City OKs revised vehicle-for-sale rules

Miner Staff Writer

A revised ordinance for the parking of vehicles for sale was passed 6-0 by the Kingman City Council on Monday with one member absent.

The ordinance requires a city permit and written permission from the property owner where a vehicle is displayed.

The parking of vehicles for sale will be limited to dawn to dusk and the vehicles must be removed each evening.

The number sold per year and displayed on a single property at the same time will be limited.

The Kingman council heard many complaints about the original ordinance, which limited parking of vehicles for sale to residential property owned by the person who owned the vehicle.

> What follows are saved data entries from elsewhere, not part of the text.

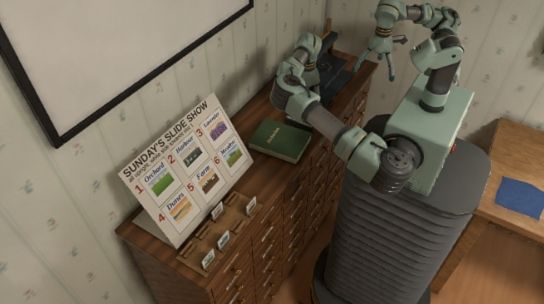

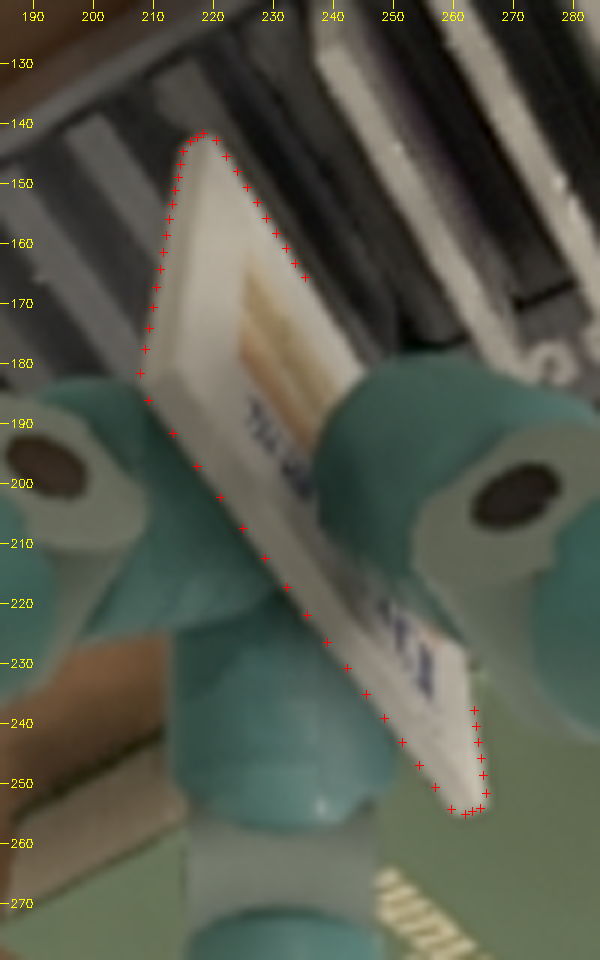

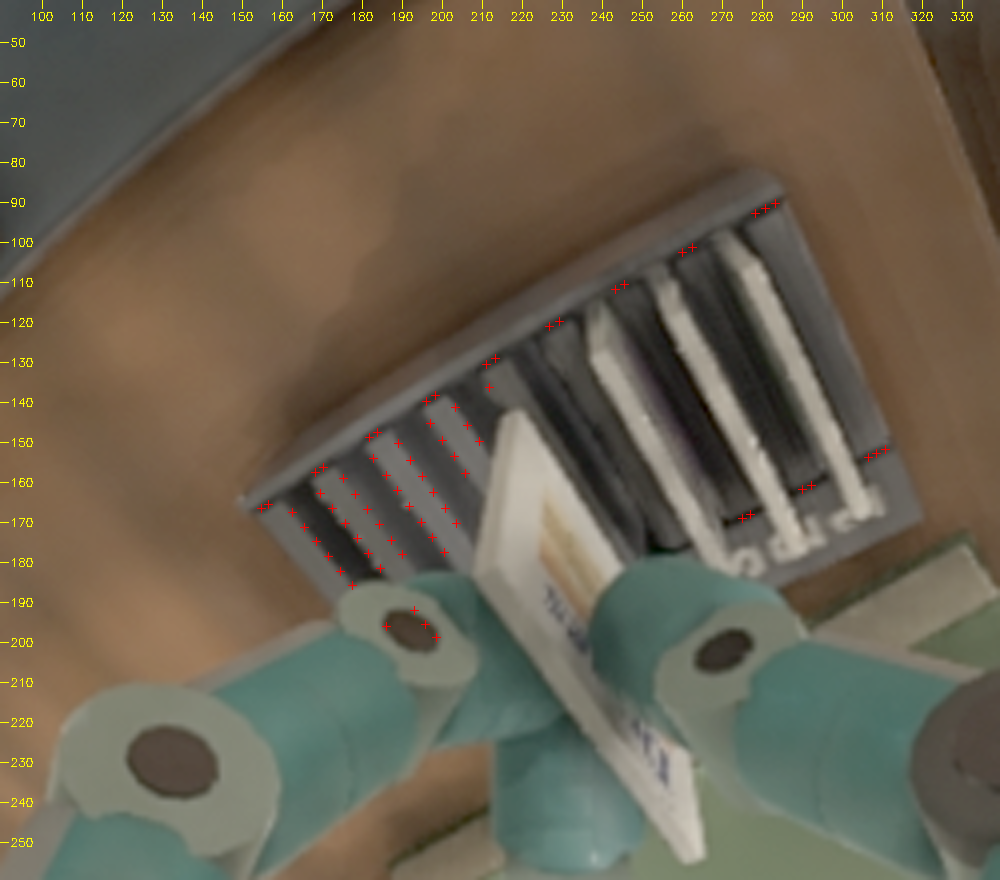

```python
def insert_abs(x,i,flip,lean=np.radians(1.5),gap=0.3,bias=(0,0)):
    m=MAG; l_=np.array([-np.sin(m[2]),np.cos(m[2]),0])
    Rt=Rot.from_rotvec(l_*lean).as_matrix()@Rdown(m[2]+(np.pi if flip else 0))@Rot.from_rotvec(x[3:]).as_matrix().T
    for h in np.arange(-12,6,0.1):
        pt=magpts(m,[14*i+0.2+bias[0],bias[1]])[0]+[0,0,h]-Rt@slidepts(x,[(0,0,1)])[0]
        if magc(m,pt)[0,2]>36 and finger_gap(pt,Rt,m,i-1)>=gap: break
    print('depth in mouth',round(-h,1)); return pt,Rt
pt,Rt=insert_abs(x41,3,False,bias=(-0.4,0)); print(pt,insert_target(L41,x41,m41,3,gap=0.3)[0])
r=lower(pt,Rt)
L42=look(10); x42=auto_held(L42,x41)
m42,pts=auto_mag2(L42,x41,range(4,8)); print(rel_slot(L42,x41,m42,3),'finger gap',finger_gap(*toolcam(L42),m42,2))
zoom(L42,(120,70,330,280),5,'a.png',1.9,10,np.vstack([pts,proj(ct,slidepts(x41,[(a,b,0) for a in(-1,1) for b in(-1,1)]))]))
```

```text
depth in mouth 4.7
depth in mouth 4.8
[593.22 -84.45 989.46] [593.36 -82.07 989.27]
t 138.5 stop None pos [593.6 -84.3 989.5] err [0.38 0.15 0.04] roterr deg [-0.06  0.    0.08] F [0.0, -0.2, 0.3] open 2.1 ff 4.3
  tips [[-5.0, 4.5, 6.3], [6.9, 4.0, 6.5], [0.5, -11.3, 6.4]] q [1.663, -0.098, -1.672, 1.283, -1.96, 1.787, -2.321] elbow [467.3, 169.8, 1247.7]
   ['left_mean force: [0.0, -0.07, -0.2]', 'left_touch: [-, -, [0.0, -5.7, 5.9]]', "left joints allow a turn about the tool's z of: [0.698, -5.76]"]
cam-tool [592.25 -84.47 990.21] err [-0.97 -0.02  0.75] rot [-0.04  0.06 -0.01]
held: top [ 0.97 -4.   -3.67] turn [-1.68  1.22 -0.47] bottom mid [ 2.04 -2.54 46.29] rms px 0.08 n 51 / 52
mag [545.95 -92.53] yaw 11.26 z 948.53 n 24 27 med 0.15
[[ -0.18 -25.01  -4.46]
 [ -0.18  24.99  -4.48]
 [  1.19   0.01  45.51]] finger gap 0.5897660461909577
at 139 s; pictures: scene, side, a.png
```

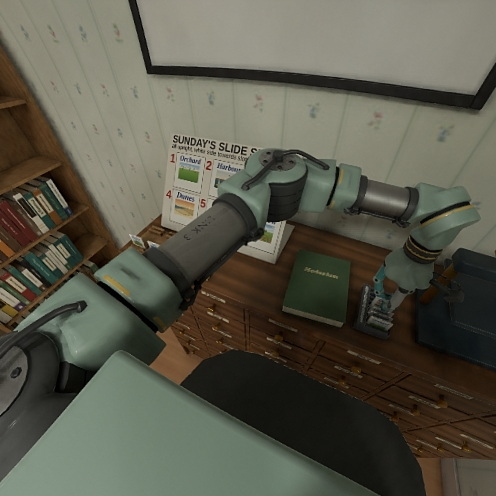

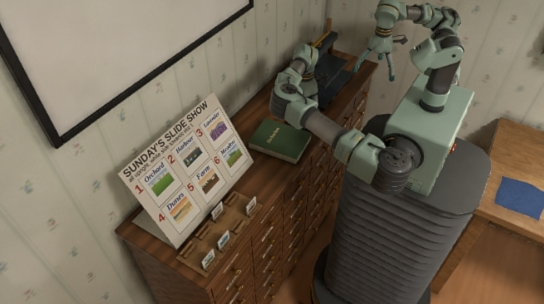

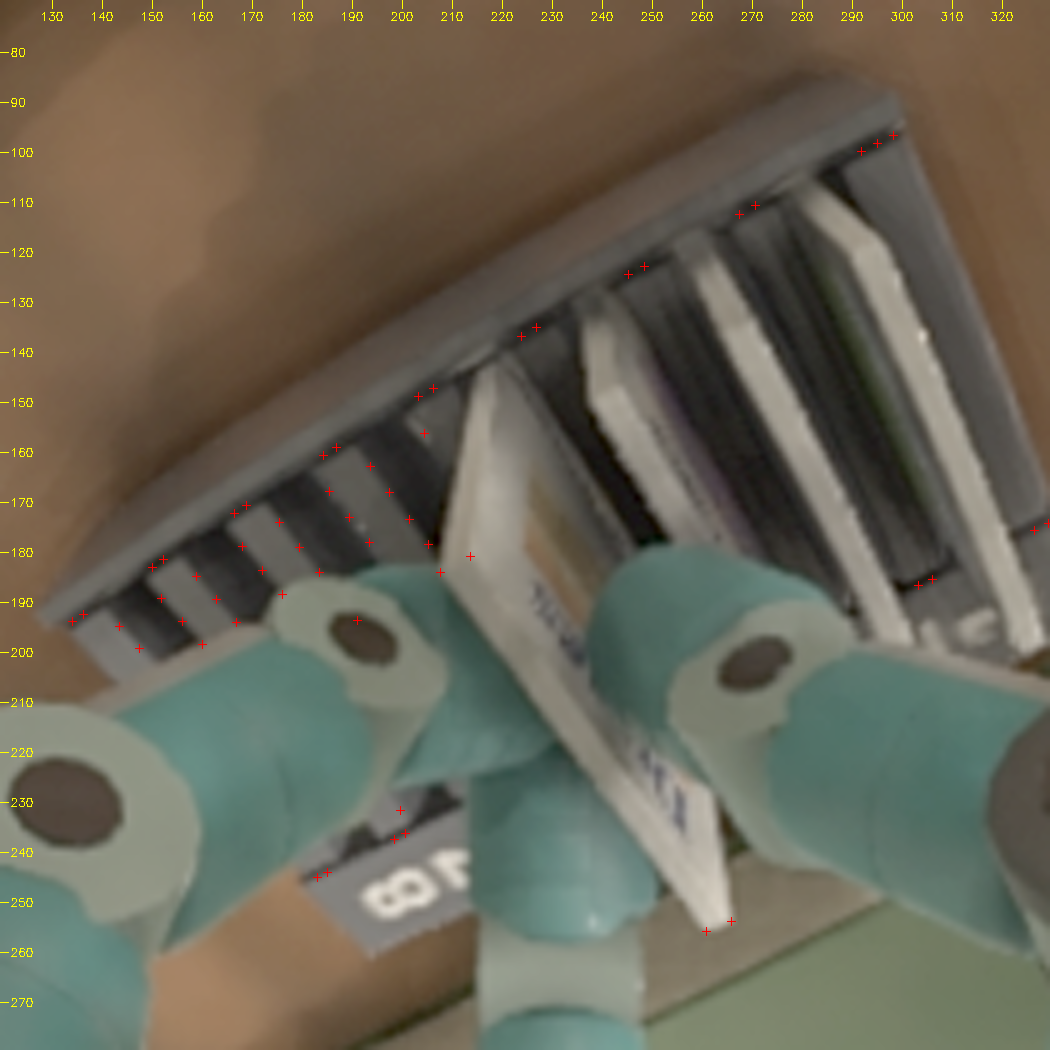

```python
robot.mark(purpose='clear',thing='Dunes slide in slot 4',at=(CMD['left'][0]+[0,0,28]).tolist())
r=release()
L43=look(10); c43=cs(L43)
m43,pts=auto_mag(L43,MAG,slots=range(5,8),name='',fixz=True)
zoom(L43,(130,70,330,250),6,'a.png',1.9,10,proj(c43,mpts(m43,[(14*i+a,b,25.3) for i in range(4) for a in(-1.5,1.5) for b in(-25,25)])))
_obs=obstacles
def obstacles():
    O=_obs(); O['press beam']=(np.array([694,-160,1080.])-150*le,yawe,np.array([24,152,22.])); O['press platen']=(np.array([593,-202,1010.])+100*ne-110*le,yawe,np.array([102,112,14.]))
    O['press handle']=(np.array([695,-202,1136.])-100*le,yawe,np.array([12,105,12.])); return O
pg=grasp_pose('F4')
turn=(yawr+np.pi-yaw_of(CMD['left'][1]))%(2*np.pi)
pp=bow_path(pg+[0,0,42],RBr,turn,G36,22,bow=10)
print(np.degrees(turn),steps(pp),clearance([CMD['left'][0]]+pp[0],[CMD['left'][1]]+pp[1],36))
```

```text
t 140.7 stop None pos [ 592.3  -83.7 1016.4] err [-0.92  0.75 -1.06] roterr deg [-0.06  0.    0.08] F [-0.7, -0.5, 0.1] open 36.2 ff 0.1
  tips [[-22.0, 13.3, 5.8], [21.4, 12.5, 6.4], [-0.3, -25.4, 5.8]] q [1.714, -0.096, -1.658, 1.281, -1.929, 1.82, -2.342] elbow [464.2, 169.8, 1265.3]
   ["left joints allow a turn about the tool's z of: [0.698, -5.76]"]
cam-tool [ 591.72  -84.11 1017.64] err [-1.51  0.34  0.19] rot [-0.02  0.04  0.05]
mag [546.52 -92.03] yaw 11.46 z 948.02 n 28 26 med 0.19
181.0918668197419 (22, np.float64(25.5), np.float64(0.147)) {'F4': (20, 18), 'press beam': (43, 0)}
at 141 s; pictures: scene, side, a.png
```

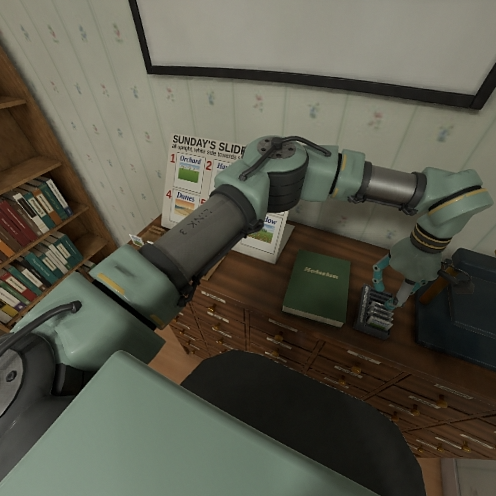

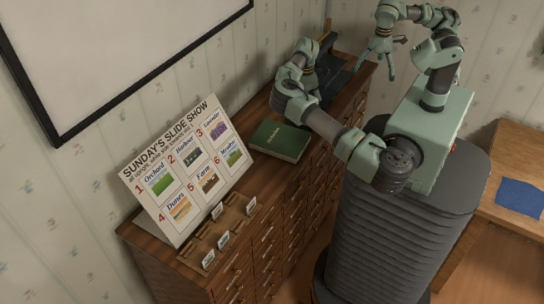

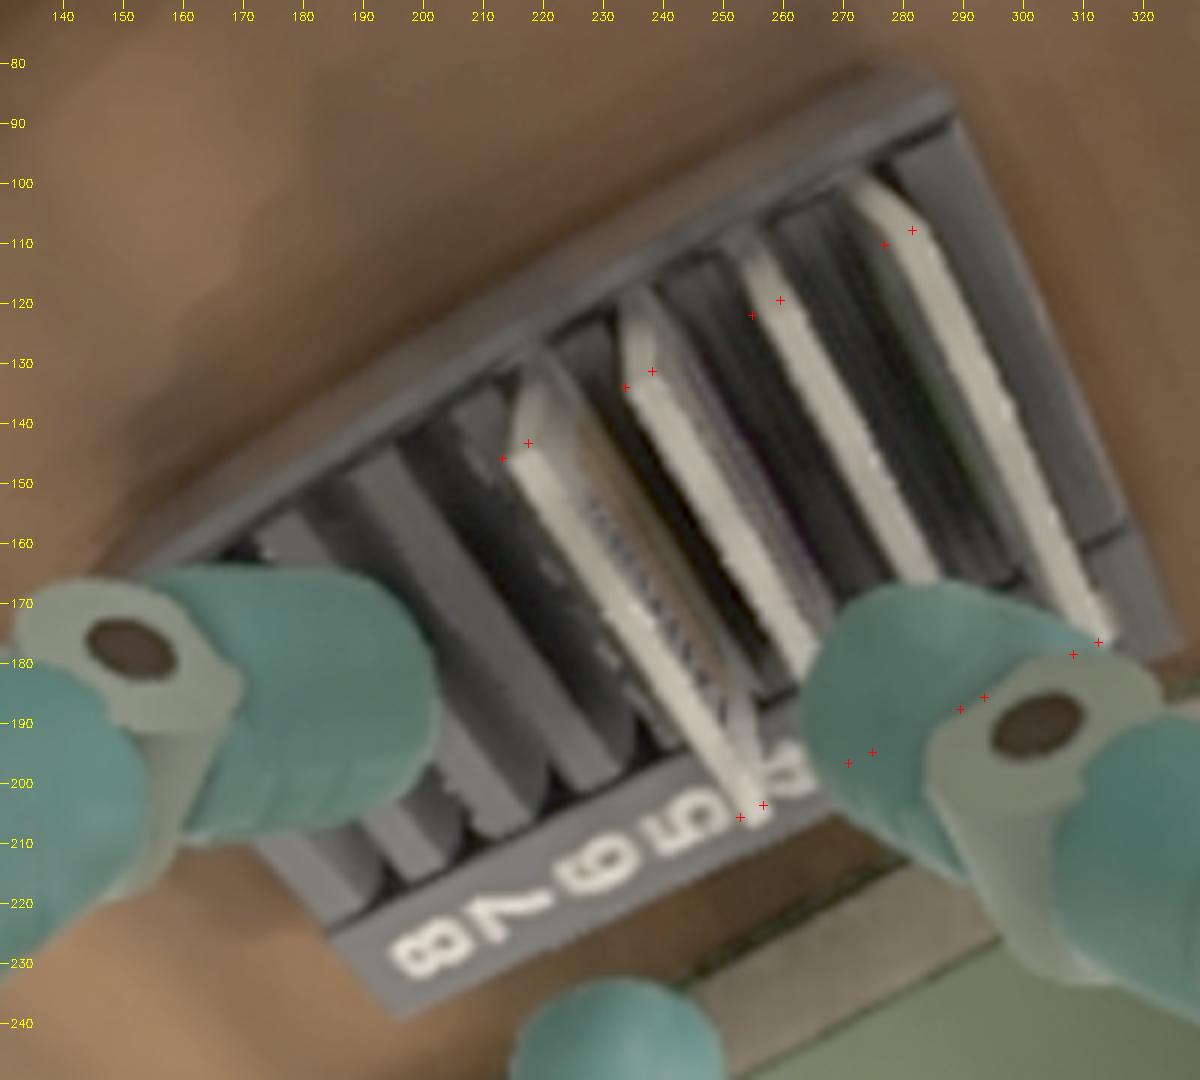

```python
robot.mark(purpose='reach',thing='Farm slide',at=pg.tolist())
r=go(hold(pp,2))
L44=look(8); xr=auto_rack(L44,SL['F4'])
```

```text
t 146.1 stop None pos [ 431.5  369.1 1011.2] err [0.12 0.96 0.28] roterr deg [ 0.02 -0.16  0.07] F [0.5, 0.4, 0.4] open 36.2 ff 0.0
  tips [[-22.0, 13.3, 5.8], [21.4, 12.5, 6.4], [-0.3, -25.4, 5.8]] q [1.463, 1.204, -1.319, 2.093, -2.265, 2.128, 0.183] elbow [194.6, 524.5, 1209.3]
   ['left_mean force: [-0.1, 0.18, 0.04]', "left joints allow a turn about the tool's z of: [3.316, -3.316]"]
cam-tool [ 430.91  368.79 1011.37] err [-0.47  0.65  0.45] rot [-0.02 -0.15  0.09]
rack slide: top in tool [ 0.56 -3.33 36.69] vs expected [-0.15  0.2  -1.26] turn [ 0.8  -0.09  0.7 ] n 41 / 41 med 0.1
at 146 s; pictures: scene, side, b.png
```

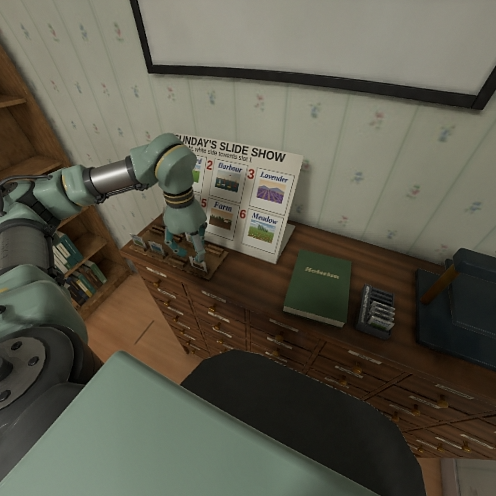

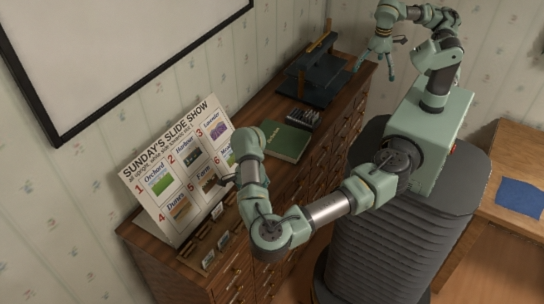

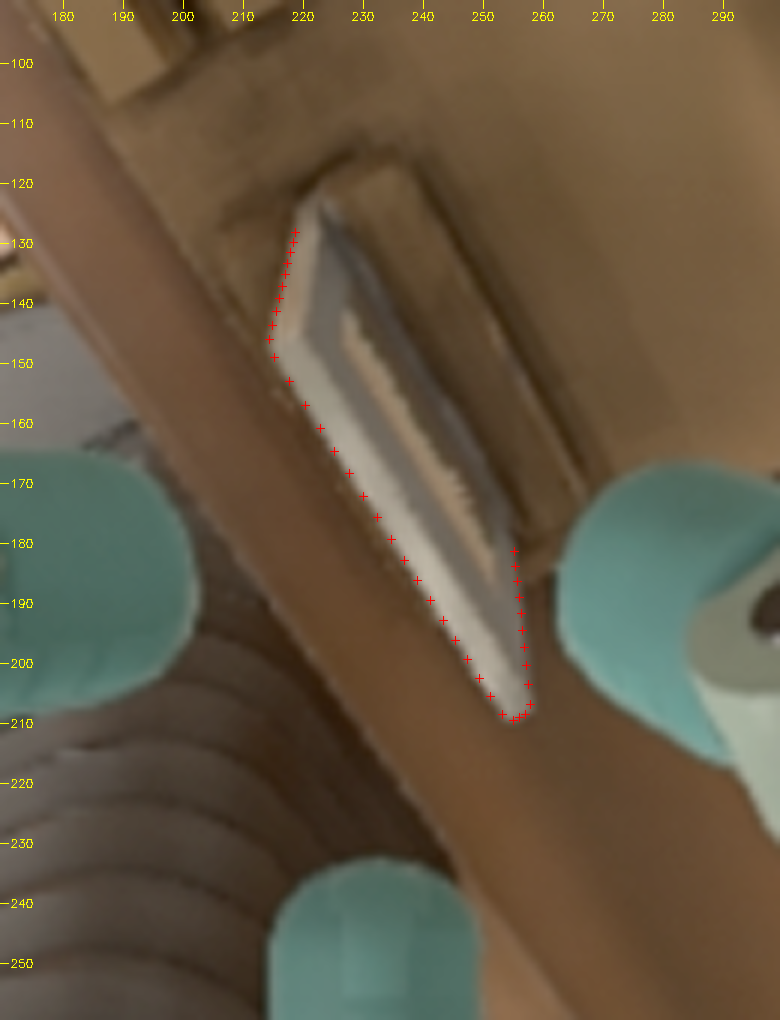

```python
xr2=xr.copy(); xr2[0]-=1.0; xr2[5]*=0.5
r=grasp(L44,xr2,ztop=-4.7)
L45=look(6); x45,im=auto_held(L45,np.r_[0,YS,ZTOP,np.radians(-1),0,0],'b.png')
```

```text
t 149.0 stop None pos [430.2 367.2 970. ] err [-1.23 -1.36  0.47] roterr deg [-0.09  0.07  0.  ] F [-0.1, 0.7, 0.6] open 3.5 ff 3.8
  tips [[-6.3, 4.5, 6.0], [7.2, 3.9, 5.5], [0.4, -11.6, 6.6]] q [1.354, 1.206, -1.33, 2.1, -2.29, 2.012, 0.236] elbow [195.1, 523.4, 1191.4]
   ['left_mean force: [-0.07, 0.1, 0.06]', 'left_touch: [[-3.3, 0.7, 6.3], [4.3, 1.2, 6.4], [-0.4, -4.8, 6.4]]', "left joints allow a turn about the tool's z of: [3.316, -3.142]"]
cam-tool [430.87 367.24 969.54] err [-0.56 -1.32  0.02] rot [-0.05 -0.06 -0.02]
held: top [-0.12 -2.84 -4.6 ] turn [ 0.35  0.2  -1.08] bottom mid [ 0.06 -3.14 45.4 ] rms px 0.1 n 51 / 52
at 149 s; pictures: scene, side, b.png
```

Residents can call the city clerk at 753-8114 in 30 days for information on the new permits.

After public hearings, the council voted 6-0 to rezone a parcel south of Kino Avenue between Bank and Rainbow streets from rural residential to a combination of single- and multi-family residences.

The area will be known as Kino Ranch.

Dave Hollingsworth requested the rezoning.

A Lake Havasu City contractor will build the first houses.

A request for rezoning an area along Bank Street south of Kino Avenue in the same Kino Ranch development for commercial use will be considered after the Planning and Zoning Commission makes a recommendation at its March meeting.

The rezoning of property on the corner of Airway Avenue and Burbank Street for a commercial subdivision was postponed to the next council meeting at request of the developer, W.

L.

Nugent.

By a 5-1 vote, the council rejected recommendations by city staff and the Planning and Zoning Commission that more time be required for reviewing subdivision proposals.

Councilwoman Monica Gates supported the recommendation.

Developers and engineers have complained about the short time they have to respond to staff comments before the item goes to a council vote, but they said they did not want the subdivision approval process extended.

The council discussion emphasized the need for planning and zoning staff and the commission not to consider incomplete applications nor accept changes by developers made after the commission has recommended a project for approval or disapproval by the council.

Kingman Planning Director Tom Duranceau said the process is public and that hearings are scheduled to give residents a chance to review the proposals.

Last-minute changes take the public out of the process, he added.

The council approved the next steps toward annexation of a parcel off Hualapai Mountain Road near Seneca Street.

Property owned by Robert Richey and Robert Bennett would be included.

Richey plans a development and Bennett owns the storage units across from Seneca Street.

Parcels owned by Sean Wright and the Morton family would be excluded at their request.